You know I could not at all do it, let ever so many special pleaders come
to prove to me that you would be more prosperous and happy without me.
‘Then’ I would say ... ‘let him put me away. I can’t put myself away,
because I am not mine but his.’ Assuredly I would say just that, and no
more. So do you forget that I have teazed you and pained you ... _pained_
you!... I will try not to pain you, my own, own dearest, any more. I have
grown to love you instead of the whole world; and only one thing ...
(you understand what _that_ is ...) is dreadful and intolerable to me to
imagine. But now it is done with; and you shall teach me hereafter to
make you happy instead of the contrary. So ... yes—you are kissed this
time! upon both eyes, ... that they may not see my faults. And afterwards
I will tell you a paradox ... that if I loved you a hundred times less,
I should run into such offences less in exact proportion. And finally
I will give you a promise ... not to teaze you for a week—which were a
wonderful feat for _me_! the teazer _par excellence_.
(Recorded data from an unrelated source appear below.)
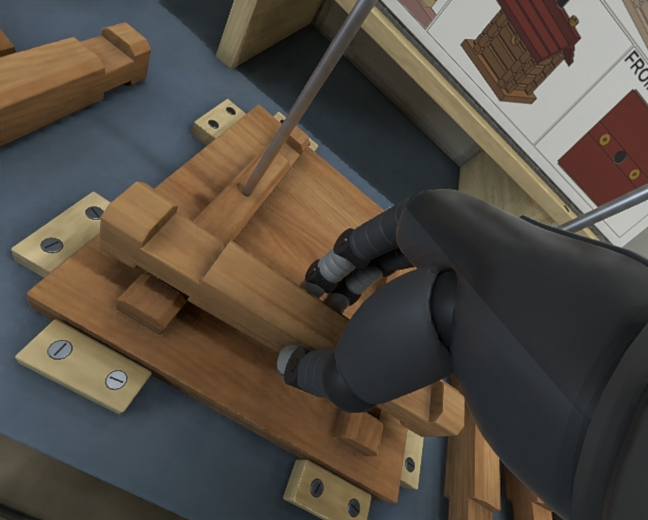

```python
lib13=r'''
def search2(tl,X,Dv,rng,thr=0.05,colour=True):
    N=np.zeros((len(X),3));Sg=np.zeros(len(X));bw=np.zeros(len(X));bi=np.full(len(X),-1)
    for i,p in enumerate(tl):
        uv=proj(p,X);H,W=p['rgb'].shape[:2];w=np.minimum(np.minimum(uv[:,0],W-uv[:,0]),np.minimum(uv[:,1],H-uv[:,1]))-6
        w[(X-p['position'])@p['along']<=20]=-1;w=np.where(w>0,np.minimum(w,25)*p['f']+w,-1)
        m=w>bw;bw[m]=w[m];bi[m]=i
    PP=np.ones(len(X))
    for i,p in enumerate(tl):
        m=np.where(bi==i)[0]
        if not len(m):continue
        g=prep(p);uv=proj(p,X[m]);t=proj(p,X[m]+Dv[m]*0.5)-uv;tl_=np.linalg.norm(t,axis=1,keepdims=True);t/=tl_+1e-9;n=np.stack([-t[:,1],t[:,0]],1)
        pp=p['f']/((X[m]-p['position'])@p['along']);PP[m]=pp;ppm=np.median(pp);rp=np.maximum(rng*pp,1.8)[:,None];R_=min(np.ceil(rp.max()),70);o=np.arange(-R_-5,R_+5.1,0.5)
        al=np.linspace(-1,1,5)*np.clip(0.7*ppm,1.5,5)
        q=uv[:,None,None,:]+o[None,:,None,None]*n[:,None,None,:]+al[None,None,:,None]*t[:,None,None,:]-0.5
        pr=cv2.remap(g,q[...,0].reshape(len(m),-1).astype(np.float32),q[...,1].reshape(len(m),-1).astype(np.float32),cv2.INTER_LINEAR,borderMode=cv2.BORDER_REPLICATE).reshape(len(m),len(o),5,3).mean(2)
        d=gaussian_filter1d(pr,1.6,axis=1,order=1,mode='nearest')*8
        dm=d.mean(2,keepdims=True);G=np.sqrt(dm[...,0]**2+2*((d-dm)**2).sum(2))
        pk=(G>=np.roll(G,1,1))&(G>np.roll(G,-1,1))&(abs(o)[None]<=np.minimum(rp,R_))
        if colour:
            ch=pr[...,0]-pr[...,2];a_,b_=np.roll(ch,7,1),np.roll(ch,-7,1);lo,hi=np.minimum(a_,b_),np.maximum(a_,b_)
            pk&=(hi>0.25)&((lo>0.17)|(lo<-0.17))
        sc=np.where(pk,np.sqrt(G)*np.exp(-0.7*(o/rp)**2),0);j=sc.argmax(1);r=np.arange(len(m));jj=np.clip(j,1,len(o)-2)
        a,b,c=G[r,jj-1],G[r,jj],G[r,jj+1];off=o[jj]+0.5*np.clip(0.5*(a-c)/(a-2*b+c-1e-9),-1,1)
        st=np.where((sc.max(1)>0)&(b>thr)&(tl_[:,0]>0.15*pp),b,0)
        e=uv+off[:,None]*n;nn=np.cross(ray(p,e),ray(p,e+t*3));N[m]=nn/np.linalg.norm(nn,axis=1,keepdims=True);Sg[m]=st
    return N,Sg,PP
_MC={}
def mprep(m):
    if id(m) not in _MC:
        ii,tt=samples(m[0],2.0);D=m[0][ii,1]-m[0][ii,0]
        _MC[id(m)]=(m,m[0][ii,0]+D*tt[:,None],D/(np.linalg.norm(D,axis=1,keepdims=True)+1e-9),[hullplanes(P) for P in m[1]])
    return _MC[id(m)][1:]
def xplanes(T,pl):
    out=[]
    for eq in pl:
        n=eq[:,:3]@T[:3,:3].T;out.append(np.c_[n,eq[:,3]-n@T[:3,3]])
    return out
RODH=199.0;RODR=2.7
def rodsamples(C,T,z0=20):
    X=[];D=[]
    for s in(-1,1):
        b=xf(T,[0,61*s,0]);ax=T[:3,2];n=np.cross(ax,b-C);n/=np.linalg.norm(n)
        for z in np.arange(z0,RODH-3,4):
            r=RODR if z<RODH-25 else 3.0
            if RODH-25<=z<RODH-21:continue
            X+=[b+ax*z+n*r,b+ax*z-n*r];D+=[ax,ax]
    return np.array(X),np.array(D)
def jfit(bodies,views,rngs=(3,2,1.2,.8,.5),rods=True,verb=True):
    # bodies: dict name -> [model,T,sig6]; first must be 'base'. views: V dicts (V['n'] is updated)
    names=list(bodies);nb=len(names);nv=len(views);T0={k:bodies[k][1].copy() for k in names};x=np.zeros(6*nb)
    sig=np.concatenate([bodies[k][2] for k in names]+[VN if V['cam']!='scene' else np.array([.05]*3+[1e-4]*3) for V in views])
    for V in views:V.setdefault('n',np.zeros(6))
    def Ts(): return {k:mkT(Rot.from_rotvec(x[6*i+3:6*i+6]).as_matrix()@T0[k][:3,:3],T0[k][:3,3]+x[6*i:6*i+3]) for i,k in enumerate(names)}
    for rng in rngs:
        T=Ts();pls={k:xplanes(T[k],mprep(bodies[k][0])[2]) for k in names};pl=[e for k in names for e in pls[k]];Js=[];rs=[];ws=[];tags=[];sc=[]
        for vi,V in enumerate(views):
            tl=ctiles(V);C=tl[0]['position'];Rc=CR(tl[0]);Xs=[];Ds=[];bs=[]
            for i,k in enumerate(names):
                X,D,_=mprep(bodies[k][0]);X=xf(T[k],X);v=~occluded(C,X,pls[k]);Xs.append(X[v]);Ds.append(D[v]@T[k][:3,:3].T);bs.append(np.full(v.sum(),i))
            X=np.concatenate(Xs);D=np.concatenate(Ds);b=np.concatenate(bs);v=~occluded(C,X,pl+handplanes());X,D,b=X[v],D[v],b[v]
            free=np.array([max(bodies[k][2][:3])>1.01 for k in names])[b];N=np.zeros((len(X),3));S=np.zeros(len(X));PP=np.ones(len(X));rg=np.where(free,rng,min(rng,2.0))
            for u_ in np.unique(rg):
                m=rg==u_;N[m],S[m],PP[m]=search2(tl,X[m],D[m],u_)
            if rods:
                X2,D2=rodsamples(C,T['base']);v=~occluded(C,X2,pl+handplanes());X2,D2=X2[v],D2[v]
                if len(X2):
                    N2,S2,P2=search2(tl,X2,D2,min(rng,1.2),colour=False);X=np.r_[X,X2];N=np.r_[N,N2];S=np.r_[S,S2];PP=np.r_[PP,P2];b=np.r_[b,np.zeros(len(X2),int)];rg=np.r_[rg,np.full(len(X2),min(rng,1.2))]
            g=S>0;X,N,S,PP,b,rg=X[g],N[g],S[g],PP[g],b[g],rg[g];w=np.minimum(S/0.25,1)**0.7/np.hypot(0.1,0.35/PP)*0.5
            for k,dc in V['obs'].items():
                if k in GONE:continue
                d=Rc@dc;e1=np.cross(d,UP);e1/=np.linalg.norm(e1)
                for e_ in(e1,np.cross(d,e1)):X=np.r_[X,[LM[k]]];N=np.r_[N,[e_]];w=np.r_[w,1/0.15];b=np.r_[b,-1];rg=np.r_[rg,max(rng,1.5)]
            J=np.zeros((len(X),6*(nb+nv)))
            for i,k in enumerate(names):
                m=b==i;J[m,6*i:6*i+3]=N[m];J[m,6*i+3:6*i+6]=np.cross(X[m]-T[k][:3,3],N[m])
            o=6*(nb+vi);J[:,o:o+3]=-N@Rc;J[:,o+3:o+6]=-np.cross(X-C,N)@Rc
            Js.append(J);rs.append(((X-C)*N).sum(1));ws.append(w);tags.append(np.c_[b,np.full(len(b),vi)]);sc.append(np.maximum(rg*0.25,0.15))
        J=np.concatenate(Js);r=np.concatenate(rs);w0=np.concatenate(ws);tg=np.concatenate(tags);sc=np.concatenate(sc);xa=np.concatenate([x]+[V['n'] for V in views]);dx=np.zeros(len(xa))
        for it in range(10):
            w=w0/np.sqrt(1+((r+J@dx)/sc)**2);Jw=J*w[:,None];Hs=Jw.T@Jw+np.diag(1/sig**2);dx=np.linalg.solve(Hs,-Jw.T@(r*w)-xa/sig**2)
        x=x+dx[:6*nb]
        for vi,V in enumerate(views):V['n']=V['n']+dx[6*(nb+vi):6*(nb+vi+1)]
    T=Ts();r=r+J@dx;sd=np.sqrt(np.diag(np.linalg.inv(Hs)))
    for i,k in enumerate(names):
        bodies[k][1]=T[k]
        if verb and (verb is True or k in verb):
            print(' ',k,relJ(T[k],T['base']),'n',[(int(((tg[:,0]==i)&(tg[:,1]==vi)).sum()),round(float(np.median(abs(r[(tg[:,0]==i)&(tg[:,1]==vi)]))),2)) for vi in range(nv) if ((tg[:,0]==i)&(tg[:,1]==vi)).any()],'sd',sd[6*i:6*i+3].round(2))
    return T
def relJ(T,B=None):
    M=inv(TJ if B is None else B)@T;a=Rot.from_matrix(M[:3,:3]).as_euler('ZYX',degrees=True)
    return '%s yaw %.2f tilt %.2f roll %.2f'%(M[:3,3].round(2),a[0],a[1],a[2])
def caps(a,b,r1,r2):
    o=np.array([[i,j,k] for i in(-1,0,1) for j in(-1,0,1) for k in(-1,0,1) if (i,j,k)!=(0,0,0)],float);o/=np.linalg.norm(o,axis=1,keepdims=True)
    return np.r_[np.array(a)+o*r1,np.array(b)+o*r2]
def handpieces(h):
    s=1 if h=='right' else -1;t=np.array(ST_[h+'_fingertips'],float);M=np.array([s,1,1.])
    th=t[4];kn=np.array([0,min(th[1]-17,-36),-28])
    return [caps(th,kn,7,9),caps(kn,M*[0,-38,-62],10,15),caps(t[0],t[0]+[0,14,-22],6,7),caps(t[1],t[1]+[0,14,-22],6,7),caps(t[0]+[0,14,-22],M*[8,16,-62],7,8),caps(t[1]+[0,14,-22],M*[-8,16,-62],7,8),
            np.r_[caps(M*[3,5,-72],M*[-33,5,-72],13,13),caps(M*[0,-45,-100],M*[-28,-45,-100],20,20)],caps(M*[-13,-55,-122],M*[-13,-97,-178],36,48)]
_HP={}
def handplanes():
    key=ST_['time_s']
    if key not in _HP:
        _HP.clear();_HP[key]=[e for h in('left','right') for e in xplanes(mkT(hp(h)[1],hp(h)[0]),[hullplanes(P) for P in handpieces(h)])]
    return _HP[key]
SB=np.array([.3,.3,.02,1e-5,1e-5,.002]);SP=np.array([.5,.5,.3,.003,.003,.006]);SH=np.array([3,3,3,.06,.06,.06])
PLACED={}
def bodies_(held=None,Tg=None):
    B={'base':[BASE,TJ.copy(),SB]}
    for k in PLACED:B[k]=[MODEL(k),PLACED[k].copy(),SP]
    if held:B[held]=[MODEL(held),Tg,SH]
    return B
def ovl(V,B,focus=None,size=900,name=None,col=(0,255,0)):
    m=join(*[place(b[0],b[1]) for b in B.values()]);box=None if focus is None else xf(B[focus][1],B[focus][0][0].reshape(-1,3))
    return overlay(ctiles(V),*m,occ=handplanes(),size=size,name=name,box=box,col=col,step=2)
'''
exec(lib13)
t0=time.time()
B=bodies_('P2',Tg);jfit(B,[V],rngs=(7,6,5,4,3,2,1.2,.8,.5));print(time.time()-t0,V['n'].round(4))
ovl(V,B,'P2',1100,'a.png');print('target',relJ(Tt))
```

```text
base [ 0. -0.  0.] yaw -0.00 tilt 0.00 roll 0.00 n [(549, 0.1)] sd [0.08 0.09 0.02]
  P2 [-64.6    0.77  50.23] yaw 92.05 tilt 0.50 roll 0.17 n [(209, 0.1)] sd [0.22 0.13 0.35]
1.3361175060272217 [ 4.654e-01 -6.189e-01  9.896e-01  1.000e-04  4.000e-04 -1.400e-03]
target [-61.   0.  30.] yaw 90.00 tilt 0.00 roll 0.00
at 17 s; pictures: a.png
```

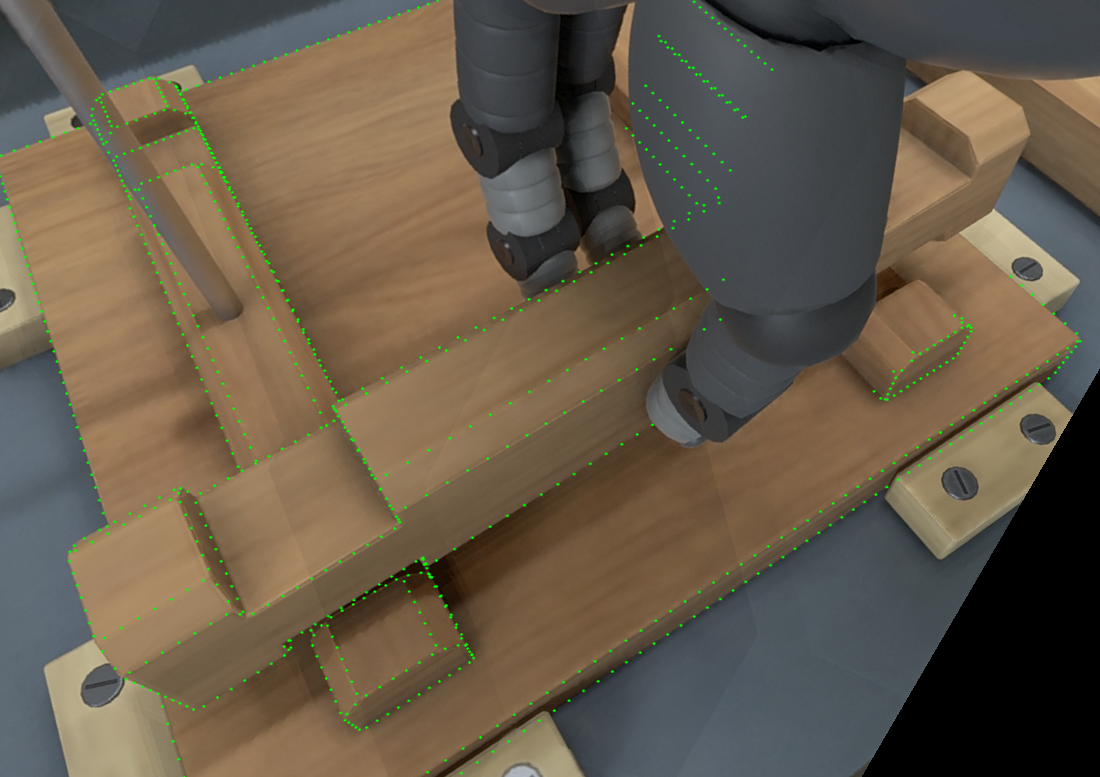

To-day I deserved to hear of your head being worse—but it is better, I
thank God—and your mother is better—all such comforting news! But it was
no news that you did not go to Greenwich to-day,—for Mrs. Jameson came
for me to drive at about six, and she and I were in Regent’s Park until
nearly eight. Then she went somewhere to dinner, and I, who had had tea,
came home to supper! I like her very much—more and more, certainly—and
we need not be mysterious up to the usual mark of mystery, because I
told her ... told her ... what might be told—and she was gracious to
the uttermost—not angry at all,—and said that ‘Truth was truth, and
one could breathe in the atmosphere of it, and she was glad I had told
her.’ Of you, she said, that she admired you more than ever—yes, more
than ever—for the ‘manner in which as a man of honour you had kept the
secret’—so you were praised, and I, not blamed ... and we shall not
complain, if our end is as good as our beginning. Also we talked of your
poetry and of you personally, and I was _pleased_, ... which proves a
little what was said—and I heard how you were invited as a ‘celebrity’
for the Countess Hahn-Hahn to see you, and how you effaced yourself
with ever so much gracefulness; yet not too much, to omit charming the
whole room. Mrs. Jameson praises you always, as nobody does better. And
to-morrow ... will you be surprised to hear that to-morrow at half-past
four, I am to go again with her, ... to see Rogers’s pictures? Is it
wrong? shall I get into a scrape? She promised laughingly that I should
be _incognita_ to the only companion she thought of taking ... a Mrs.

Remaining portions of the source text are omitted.